Obwohl die Spieler beim Training locker miteinander scherzten und der Trainer die Normalität in der Vorbereitung betonte, klang bei den Verantwortlichen die Dimension der Begegnung durch. Für Obradovic wäre es "definitiv ein historischer Moment", wenn Alba das Viertelfinale erreichen würde. Geschäftsführer Marco Baldi hofft auf den "größten internationalen Erfolg eines deutschen Klubs seit dem Korac-Cup-Sieg vor 20 Jahren". 10 000 ALBA-Fans feierten damals den ersten deutschen Vereinstriumph auf internationaler Bühne (noch in der Deutschlandhalle). Heute sollen mehr als 11 000 Zuschauer für eine krachige Atmosphäre gegen den 51-maligen israelischen Meister sorgen.
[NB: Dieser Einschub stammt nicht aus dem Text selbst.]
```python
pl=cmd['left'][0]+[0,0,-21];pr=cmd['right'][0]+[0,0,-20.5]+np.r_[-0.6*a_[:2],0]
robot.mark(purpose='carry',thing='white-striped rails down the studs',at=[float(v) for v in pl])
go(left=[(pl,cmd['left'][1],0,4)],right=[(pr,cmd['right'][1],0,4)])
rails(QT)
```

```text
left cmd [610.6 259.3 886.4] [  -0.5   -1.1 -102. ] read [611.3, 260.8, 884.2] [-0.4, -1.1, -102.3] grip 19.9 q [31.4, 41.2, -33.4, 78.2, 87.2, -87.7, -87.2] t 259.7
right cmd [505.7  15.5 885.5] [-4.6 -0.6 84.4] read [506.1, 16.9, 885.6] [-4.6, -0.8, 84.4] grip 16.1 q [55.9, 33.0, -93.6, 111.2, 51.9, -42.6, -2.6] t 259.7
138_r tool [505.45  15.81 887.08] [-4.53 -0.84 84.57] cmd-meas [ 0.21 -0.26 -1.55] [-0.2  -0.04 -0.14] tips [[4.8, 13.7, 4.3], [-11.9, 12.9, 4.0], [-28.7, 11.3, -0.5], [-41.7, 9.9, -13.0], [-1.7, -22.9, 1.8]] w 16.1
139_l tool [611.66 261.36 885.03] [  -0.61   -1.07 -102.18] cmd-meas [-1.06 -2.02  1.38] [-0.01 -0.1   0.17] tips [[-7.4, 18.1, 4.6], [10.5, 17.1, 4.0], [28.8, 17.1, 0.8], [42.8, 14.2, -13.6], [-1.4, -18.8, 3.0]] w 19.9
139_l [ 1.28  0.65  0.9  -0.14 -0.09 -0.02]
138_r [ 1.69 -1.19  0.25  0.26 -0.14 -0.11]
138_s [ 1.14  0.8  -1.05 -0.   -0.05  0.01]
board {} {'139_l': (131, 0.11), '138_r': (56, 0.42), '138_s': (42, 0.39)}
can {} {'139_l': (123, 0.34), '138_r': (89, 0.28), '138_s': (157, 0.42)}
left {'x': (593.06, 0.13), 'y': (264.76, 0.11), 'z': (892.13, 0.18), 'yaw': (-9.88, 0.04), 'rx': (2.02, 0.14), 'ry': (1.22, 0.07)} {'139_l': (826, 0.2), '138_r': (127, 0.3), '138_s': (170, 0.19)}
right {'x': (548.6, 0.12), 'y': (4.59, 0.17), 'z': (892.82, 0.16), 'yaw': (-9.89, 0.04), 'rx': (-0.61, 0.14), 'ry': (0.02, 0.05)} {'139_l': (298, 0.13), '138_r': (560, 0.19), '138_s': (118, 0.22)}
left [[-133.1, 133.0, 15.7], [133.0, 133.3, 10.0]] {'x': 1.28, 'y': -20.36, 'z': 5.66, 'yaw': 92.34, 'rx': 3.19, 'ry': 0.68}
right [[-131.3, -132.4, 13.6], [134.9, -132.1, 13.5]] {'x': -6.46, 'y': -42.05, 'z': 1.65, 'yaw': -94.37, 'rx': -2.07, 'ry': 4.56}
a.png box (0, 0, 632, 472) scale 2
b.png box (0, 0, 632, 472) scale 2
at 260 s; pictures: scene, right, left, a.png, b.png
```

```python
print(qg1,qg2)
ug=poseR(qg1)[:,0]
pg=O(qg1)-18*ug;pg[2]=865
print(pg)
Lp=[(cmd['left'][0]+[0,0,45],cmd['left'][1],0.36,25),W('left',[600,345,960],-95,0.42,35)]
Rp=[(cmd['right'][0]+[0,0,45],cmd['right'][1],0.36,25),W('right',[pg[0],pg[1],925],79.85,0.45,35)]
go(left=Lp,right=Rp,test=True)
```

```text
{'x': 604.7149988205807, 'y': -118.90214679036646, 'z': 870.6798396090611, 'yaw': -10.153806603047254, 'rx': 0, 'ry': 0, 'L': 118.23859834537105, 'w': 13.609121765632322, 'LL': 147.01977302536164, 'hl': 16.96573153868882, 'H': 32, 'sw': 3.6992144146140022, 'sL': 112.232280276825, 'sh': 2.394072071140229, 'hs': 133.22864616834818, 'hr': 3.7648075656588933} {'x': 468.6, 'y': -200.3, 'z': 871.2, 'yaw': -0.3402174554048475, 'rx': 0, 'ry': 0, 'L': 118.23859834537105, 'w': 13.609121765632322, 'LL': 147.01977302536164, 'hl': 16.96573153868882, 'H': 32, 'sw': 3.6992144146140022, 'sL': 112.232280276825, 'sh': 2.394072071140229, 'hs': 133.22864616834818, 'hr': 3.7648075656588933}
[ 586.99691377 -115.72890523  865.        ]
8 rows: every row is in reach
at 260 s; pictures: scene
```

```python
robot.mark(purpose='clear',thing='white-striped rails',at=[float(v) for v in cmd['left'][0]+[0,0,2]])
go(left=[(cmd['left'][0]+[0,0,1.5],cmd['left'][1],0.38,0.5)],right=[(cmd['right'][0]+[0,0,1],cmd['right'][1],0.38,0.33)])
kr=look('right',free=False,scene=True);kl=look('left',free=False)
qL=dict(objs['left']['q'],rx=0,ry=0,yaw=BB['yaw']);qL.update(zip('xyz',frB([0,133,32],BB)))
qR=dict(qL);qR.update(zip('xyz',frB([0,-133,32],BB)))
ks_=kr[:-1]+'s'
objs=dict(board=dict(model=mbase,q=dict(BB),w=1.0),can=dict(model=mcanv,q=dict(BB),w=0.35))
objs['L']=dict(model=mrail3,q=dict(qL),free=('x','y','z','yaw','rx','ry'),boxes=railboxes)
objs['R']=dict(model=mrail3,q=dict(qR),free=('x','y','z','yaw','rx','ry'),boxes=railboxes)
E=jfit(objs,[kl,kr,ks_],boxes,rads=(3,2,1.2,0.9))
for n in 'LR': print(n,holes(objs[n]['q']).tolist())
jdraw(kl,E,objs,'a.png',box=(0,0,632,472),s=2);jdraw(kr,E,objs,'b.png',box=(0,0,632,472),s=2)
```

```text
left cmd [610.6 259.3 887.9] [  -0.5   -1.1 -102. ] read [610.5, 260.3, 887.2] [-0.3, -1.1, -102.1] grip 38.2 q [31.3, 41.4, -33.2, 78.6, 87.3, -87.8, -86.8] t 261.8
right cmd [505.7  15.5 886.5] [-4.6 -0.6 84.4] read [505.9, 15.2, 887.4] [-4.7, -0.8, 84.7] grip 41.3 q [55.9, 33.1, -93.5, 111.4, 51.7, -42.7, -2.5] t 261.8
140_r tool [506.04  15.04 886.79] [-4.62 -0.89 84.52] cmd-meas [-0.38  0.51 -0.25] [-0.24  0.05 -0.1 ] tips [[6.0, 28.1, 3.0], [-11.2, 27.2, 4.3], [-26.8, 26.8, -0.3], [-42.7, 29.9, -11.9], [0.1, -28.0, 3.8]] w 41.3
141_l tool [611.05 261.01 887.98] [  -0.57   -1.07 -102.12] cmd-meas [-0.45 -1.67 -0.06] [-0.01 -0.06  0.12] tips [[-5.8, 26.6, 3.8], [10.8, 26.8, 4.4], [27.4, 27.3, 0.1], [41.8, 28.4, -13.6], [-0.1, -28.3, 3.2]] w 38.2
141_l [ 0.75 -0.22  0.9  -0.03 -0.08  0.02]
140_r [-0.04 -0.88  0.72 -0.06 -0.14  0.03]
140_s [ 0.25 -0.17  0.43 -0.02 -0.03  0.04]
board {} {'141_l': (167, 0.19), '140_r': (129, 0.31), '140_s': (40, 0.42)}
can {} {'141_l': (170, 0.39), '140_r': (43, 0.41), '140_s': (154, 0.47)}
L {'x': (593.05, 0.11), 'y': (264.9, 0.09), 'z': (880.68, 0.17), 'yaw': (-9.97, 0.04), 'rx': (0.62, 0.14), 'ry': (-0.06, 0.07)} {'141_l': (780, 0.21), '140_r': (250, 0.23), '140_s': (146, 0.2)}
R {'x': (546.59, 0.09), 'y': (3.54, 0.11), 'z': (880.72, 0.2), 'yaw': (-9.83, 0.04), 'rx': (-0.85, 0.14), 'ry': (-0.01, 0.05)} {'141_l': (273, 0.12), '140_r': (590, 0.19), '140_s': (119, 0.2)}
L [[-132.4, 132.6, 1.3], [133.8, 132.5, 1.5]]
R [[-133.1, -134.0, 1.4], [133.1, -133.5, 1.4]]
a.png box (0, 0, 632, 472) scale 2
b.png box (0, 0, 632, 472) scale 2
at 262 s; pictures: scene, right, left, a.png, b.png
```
Aufgrund der Erfahrung und des mit Spitzenkräften veredelten Kaders geht Maccabi als Favorit auf den dritten Sieg ins vierte Saison-Duell mit den Berlinern. Eine Situation, mit der die Albatrosse umzugehen wissen. "Wir spielen gegen Teams, in denen ein Spieler doppelt so viel verdient wie unser ganzer Kader", sagt Sportdirektor Demirel. Das mag übertrieben sein, doch die Stoßrichtung stimmt. "Maccabi steht unter Druck, sie müssen gewinnen, das haben wir überhaupt nicht."

Für den achtmaligen Meister geht es in der wichtigsten Saison-Woche um sehr viel. Nur 43 Stunden nach Ende der Euroleague-Partie will der Cup-Verteidiger gegen Bamberg das Endspiel im BBL-Pokal erreichen. Dass Gastgeber Oldenburg im zweiten Halbfinale gegen Bonn drei Stunden nach den Berlinern antreten darf, sorgt angesichts des straffen Terminkalenders für Zoff. "Dafür gibt es keine nachvollziehbare Erklärung", kritisiert Alba-Boss Baldi. Die Entscheidung sei "sachgerecht und vernünftig", kontert BBL-Geschäftsführer Jan Pommer. "Ich finde es auch verständlich, dass wir sagen, dass das Heimteam das zweite Spiel am Samstag bestreiten darf."

Aber beeinträchtigt das Termingeplänkel um das Pokal-Final-Four den Fokus auf Tel Aviv gar nicht? "Wir denken nicht an Bamberg, das ist nicht wichtig", erklärt Coach Obradovic knapp. In den Köpfen der Profis sieht es möglicherweise anders aus, sie müssen schließlich die Strapazen überstehen. Es sei "eine große Angst", innerhalb kürzester Zeit beide Chancen zu verspielen, erklärte Nationalspieler King. "Wenn wir gewinnen sollten, sind alle in einem Hoch", prophezeit er mit Blick auf das Pokalwochenende. "Jetzt ist alles schön und gut, aber was passiert, wenn in wenigen Tagen alles verpufft? Dann sind wir wieder ganz unten." Ganz unten - das wäre für einen Besessenen wie Obradovic kaum auszuhalten.